Dans cette vidéo, plongez dans les significations profondes de cette période cruciale de l’année liturgique, où nous commémorons les événements centraux de la foi chrétienne. De la célébration de l’entrée triomphale de Jésus à Jérusalem à la nuit du Jeudi Saint, suivez le récit biblique et découvrez comment ces moments nous invitent à la réflexion, à la prière et à la contemplation.
Qu’est-ce que la Semaine sainte ?
La Semaine sainte est l’une des périodes les plus fortes de l’année liturgique chrétienne. Elle fait mémoire de la Passion du Christ et de sa résurrection. En quelques jours, elle traverse les événements centraux de la foi chrétienne : l’entrée de Jésus à Jérusalem, son dernier repas avec ses disciples, son arrestation, sa condamnation, sa crucifixion, le silence du tombeau, puis l’annonce de la résurrection.
Dans cette présentation, la pasteure Helena Vicario rappelle combien cette semaine est marquée par des étapes décisives, à la fois spirituelles, symboliques et profondément humaines.
Le dimanche des Rameaux : l’entrée du roi
La Semaine sainte commence avec le dimanche des Rameaux. Jésus entre à Jérusalem, accueilli par la foule comme un roi. La scène est saisissante, et déjà paradoxale : celui qui est acclamé en triomphe sera bientôt rejeté.
La foule étend des vêtements sur son passage alors qu’il entre monté sur un âne. Ce geste, souligne la pasteure, peut être compris comme une manière de déposer son identité au pied de Jésus, de reconnaître en lui une autorité singulière.
Le Jeudi saint : le dernier repas et le service
Quelques jours plus tard vient le Jeudi saint. Jésus sait qu’il va être arrêté. Pourtant, au lieu de parler de peur ou de désespoir, il choisit de partager un dernier repas avec ses amis et de leur parler d’amour, d’espérance et du Royaume de Dieu.
Ce soir-là, il accomplit aussi le geste du lavement des pieds. Par ce geste, il se présente comme serviteur et invite ses disciples à marcher à sa suite dans la joie du service.
Du procès à la croix : l’innocent condamné
Entre le jeudi et le vendredi se déploie ensuite le temps du procès. Jésus, innocent, est condamné. Il ne cherche presque pas à se défendre, comme s’il savait que tout est déjà joué.
La pasteure évoque ici la figure du serviteur souffrant annoncée par le prophète Ésaïe : Jésus avance en silence vers sa condamnation. Puis vient l’horreur de la crucifixion. Jésus meurt abandonné par les siens, même si l’Évangile de Jean mentionne la présence de Jean et de Marie au pied de la croix.
Il traverse alors la trahison, l’abandon et jusqu’au silence de Dieu.
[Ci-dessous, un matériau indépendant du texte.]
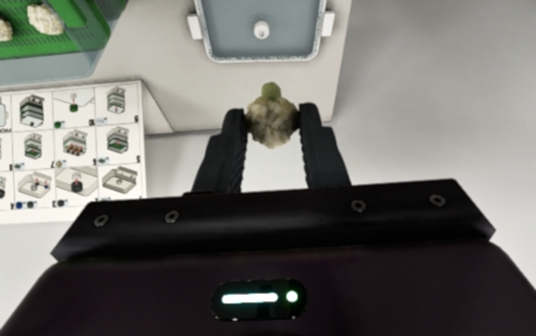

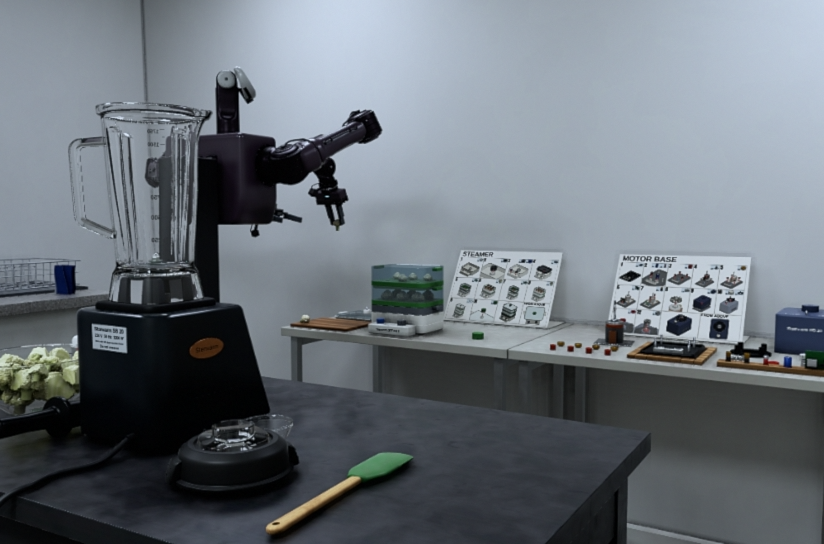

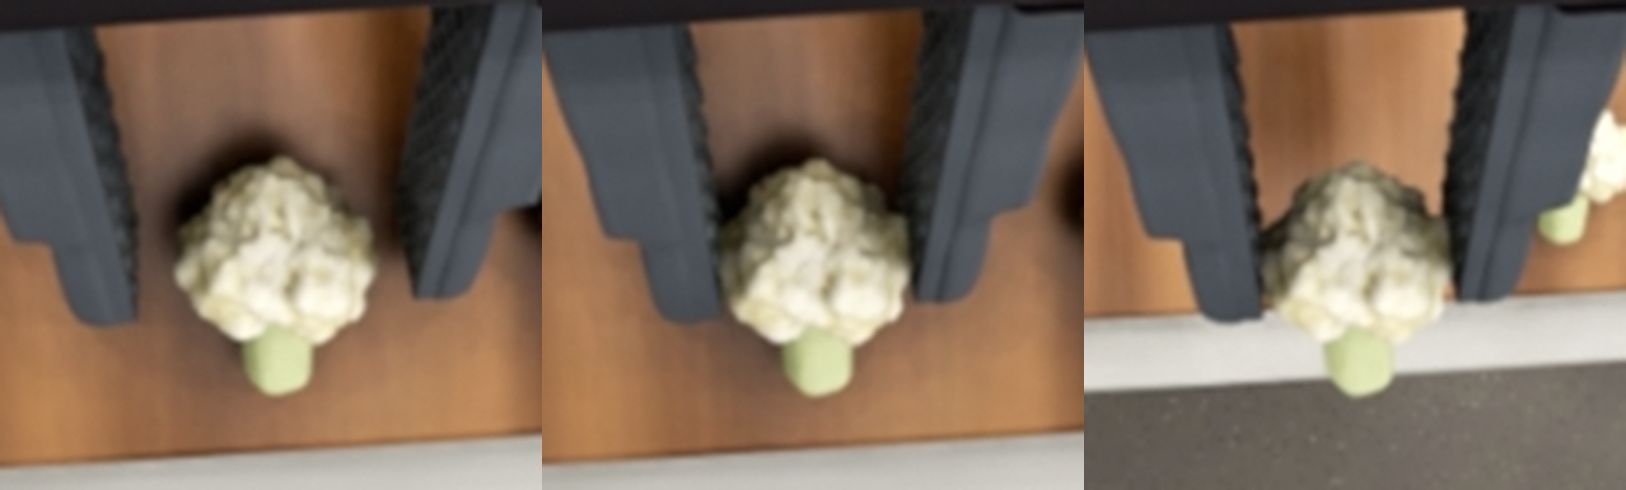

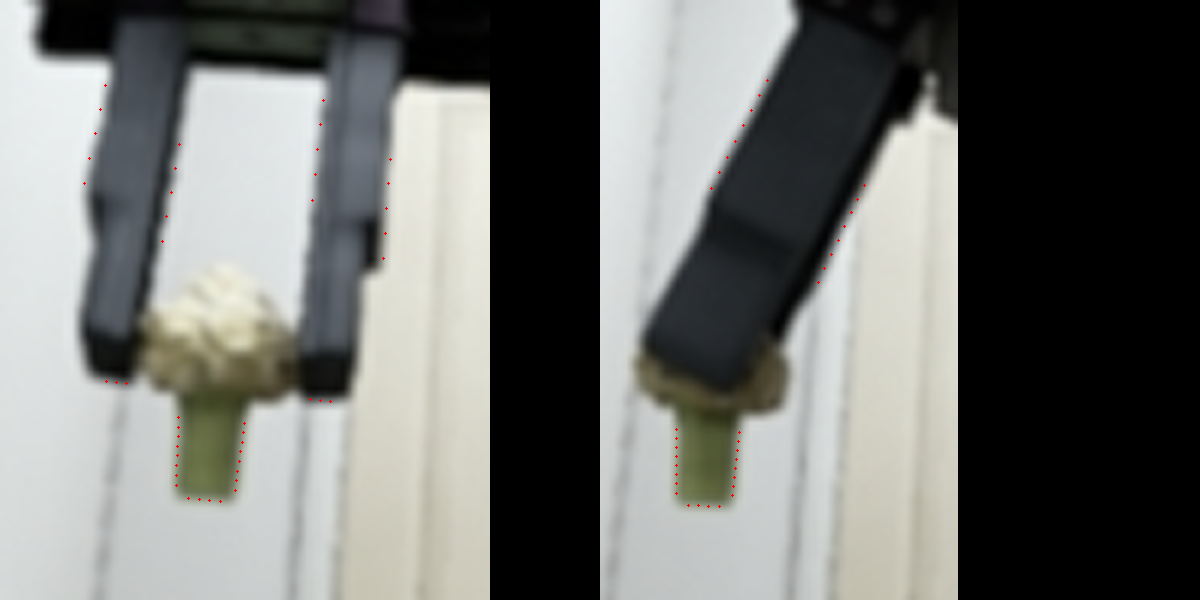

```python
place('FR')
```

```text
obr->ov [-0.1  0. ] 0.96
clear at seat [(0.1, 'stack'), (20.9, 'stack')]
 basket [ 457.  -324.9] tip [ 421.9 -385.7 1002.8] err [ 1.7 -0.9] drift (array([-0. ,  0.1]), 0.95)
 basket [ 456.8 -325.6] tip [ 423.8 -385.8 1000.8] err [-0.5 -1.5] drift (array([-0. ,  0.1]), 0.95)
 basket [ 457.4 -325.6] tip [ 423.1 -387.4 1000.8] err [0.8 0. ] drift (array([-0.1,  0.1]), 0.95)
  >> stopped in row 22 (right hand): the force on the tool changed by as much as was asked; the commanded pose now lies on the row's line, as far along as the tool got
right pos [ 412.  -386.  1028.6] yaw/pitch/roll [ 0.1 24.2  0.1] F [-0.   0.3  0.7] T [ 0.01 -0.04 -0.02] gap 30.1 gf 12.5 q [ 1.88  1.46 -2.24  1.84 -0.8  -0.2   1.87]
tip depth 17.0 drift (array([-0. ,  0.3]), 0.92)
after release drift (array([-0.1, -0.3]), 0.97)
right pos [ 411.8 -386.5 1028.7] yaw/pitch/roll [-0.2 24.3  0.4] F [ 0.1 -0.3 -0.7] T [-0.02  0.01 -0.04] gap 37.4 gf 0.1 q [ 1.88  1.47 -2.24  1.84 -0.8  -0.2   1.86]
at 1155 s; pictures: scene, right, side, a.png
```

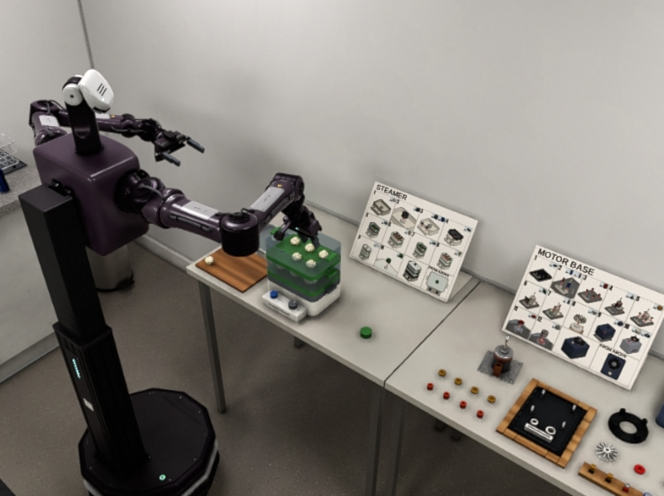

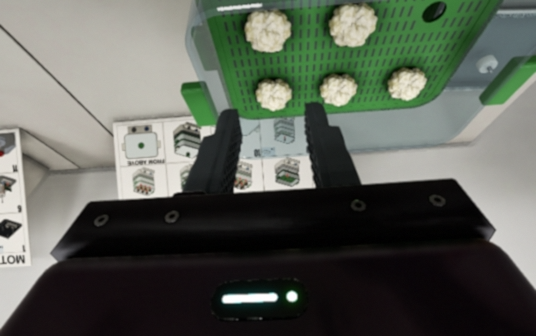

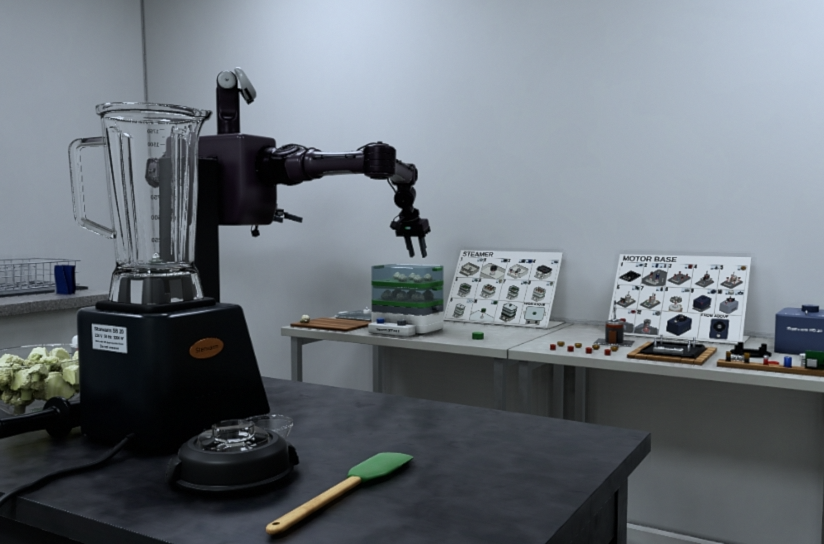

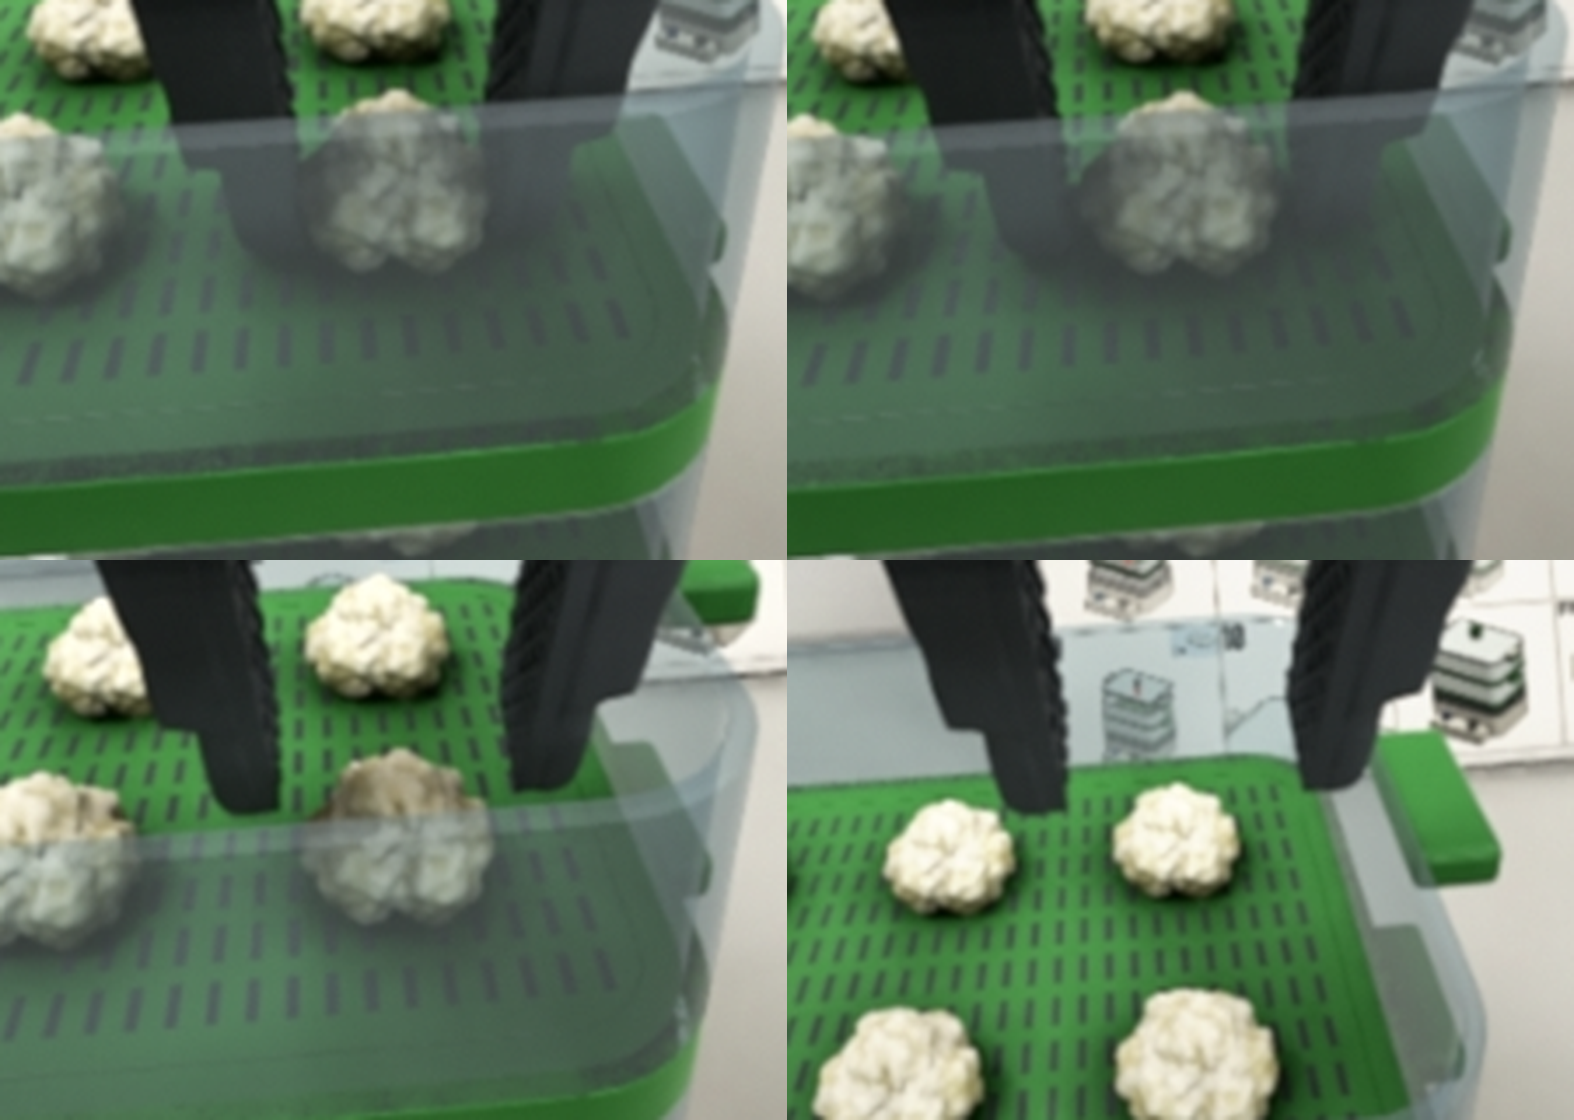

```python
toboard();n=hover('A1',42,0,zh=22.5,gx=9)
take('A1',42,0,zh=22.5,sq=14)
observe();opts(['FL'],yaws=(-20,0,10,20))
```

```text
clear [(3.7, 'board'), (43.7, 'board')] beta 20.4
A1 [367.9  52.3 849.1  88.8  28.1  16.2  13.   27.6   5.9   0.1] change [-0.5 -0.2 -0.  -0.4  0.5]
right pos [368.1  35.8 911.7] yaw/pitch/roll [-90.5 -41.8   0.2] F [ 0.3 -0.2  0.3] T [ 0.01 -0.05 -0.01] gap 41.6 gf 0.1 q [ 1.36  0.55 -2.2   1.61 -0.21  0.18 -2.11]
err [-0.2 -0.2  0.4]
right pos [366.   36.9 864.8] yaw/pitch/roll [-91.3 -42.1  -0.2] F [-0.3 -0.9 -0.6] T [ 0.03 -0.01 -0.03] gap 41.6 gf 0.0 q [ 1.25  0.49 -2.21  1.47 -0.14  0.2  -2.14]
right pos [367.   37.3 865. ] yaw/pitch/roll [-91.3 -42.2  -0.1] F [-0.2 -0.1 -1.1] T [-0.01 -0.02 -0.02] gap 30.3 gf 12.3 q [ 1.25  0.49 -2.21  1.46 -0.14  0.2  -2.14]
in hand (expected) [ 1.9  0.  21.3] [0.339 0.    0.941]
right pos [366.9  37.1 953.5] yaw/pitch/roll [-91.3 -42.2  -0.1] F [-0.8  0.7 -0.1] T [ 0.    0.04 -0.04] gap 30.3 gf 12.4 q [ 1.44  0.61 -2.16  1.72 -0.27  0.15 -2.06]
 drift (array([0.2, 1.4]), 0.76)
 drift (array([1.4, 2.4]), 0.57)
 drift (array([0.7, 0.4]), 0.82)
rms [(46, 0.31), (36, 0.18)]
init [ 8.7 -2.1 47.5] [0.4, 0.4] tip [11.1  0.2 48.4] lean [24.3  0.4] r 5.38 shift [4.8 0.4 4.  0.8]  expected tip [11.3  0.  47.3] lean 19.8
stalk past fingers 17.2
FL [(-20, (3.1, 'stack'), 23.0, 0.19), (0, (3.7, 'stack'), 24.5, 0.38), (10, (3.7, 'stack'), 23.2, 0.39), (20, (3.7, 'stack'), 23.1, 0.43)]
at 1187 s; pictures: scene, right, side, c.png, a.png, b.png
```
Une épreuve extrême, qu’il vit aussi, dit Helena Vicario, pour pouvoir rejoindre chacun dans ses propres nuits.
Le Samedi saint : le temps du silence
Après le drame du vendredi, il y a le samedi, jour du silence. Un jour suspendu, marqué par l’absence, l’attente et l’incertitude.
Ce silence fait écho à une expérience profondément humaine : celle du silence de Dieu dans nos vies, lorsque tout semble obscur, vide ou incompréhensible.
Pâques : croire que l’amour est plus fort que la mort
Puis vient enfin Pâques, l’aboutissement de la Semaine sainte : la résurrection.
Les Évangiles ne décrivent pas comment elle se produit. Ils montrent simplement les disciples devant un tombeau vide, confrontés à une question essentielle : faut-il croire que l’amour est plus fort que la mort ?
C’est sur cette interrogation décisive que s’ouvre la foi pascale. Et c’est aussi l’invitation lancée ici par la pasteure Helena Vicario : croire, à son tour, que la vie, l’amour et l’espérance ont le dernier mot.